A study published in the Current Sleep Medicine Reports revealed that there are several health risks associated with being a night owl. Some of these health issues include sleep apnea, anxiety, type 2 diabetes, and hypertension.
A 2010 study published in Chronobiology International revealed that night owls are more susceptible to depression than early birds. Moreover, two factors can cause this health problem. Vitamin D deficiency and less sunlight exposure can lead to depression.
While these reports seem alarming, you shouldn’t panic. Instead, you should use the information to manage your time and take better care of yourself. Understanding the health risks can help you become proactive in avoiding the consequences of being a night owl.
Night Owl Tips: How to Stay Productive and Healthy
It’s possible to succeed and stay healthy as a night owl. If you’re a business owner or a freelancer, it will be easier for you to structure your schedule. Here are our tips:
Track Your Productivity Levels
You have to know when your energy levels are high and low. One of the ways you can do this is by experimenting with different sleep patterns.
Every week, you can try a new pattern, monitor how you feel, and keep tabs via a journal. If you wake early and you still feel groggy throughout the day, then being a morning lark may not be the best option for you.

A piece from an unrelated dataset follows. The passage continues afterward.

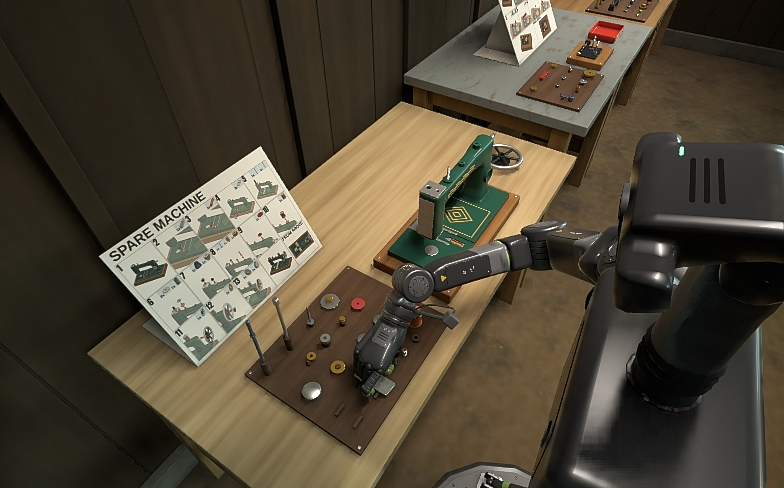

You can also use various methods and tools to monitor when your focus is at its optimum levels. For example, you can try timeboxing to add some linearity to your list of tasks.
However, if you want an easier way to gather accurate data, we recommend using a time tracking app like Traqq. All you need to do is click Start on its desktop widget, and the tool will automatically log your work hours.

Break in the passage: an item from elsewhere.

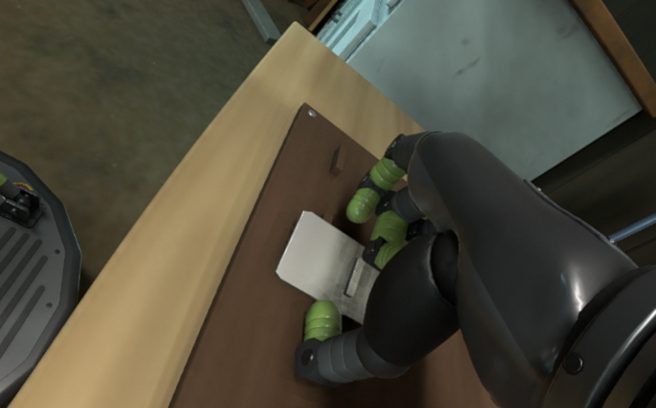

Traqq also tracks activity levels, allowing you to determine your peak productive times. On the dashboard, you will see periods of high activity in green. This way, you will understand the times when your concentration is high or low. Up to three users on a team can download and install Traqq for free. So, you’ve got nothing to lose.
Have a Routine
You may understand your chronotype, but the key to being productive is having a healthy sleep routine. Have a regular schedule for going to bed and waking up. By doing so, you will feel well-rested and refreshed whenever you start your day.
Request a Later Start
If your company allows flexible work hours, then do not hesitate to ask your manager for a later start. However, when asking your boss, make sure you articulate your reasons properly. This way, they won’t think that you simply want to sleep in and be lazy.

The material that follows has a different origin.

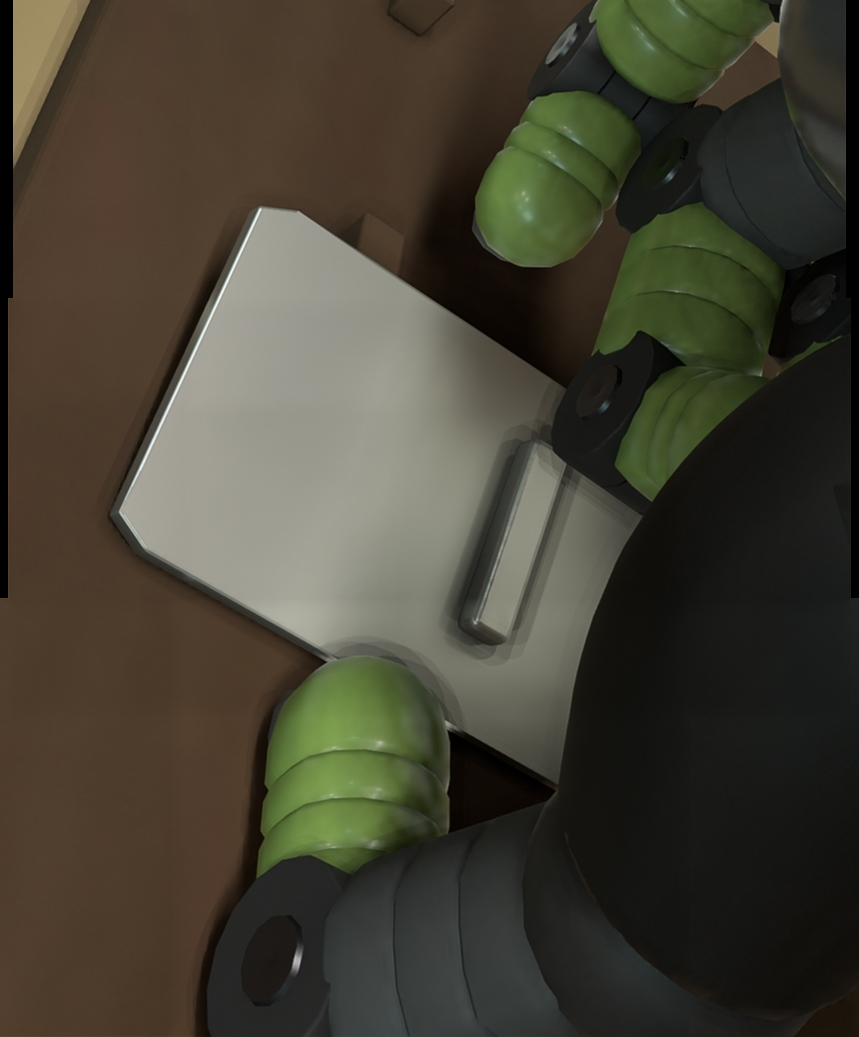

Many companies allow alternative work hours, but if yours doesn’t, you can consult HR. You may end up finding a compromise. Also, consider whether your organization depends on synchronous work. If so, it may be difficult to get a late start if your colleagues are asleep during your peak hours.
Be Proactive in Caring for Your Health
A Ludwig-Maximilian University study found that night owls tend to cope with stress by smoking and consuming alcohol. Apart from the erratic sleeping behavior, the aforementioned factors can bring more health complications to a nocturnal adult. Therefore, if you want to be productive and healthy, you need to be careful about what you drink and eat.
You can start by eating brain-boosting foods. Make sure you get enough vitamin D by jogging or leisurely walking outside. Also, even when you’re working during the night, avoid carbonated drinks, caffeine, and alcohol.
The Bottom Line: Reasonably Embrace Being a Night Owl
We cannot deny that some people are predisposed to be more efficient at night—even research backs that up. That is why you need to understand what your chronotype is. This way, you won’t have to force yourself to work during early mornings in the hopes of reaping its benefits.
If you fight nature, you may end up doing harm to yourself. However, if you embrace being a nocturnal worker, then make sure you are doing your best to be productive and healthy. There are plenty of ways you can take care of yourself while working during the wee hours of the night.